I’m not even mad at him anymore. I’m mad at fate. Because I’m 80% sure me and him were meant to be just friends. I’m a little mad at myself because I knew my feelings for him at first weren’t stable and I wish I read more into that but that was years ago. Now I’m stuck feeling like the shittiest person ever because I constantly look at the guy I love and know that if this continues the way it does, which it probably will because he is who he is and that wont change nor do I want it to, not if it means he has to change who he is for this relationship. I made that mistake and now I’m suffering through the consequences daily. I always blamed him but now I know I cant and this is all just bad fate but this issue is I’m not mentally strong enough for this fate. I fell in love with someone I’m probably not meant to be with and now everything sucks, hes my best friend now, my only friend. When life put you in a position like this its so fucking hard because 1. I’m in love 2. I really have no one else but him 3. theres no way not to be selfish or “correct” in a situation like this. I’m not faking my feelings at all. But I know what I think is the truth and I haven’t told him and I’m still dating him. I cant even type out everything I feel because the part I feel ashamed about I cant say its so fucking shitty I feel like I need to keep it in my head I don’t want any written. its nothing terrible like abuse or anything intense but for me to feel this way toward the person I love or to feel like I’m betraying them is another level for me. To be broad, it’s a new low for me and I’m ashamed of myself but when put in this situation is there any correct way to act/react? I don’t know.

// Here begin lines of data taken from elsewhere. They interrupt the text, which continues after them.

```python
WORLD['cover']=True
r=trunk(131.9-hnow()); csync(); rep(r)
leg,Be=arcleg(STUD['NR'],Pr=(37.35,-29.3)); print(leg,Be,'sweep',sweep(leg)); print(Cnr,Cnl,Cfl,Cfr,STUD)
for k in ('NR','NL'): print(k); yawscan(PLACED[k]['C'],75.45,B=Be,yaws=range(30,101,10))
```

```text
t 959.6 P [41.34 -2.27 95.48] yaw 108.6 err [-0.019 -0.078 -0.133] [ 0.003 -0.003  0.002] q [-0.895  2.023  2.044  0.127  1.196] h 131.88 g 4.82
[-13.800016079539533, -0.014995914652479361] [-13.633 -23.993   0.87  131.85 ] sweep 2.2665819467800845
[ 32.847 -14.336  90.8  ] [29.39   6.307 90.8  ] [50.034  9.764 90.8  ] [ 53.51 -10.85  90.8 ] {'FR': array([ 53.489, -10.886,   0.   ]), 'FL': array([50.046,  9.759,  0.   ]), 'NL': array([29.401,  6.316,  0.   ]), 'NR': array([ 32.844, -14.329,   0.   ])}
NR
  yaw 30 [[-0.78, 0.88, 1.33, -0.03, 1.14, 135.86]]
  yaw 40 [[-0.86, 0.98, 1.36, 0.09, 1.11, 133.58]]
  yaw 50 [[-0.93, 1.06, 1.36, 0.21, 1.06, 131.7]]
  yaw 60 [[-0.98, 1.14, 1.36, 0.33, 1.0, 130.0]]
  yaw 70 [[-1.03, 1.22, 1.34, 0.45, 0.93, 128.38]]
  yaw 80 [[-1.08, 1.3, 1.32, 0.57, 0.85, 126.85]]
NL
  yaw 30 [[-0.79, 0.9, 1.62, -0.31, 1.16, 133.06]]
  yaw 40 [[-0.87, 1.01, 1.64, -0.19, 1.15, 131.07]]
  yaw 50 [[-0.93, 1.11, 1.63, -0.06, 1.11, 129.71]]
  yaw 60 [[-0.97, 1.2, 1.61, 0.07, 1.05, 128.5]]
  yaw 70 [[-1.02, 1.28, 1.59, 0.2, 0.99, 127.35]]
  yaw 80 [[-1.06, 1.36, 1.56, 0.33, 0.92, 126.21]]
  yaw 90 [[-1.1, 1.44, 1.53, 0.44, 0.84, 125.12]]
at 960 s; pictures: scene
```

Side note to anyone who reads this: I know this is all over the place and may be hard to follow I’m sorry I’m just ranting to myself kind of.
2 comments
i’m not sure if there’s a ‘correct’ way for you either.. all i can suggest is a long talk with him.
i will say that for whatever is making you feel shame.. you should share it. from experience it will eat at you until it’s resolved in some way.
I get you, sort of, I think I’m facing similar feelings as you towards my best friend/SO.it just doesn’t feel right. we should never have got together but somehow we have.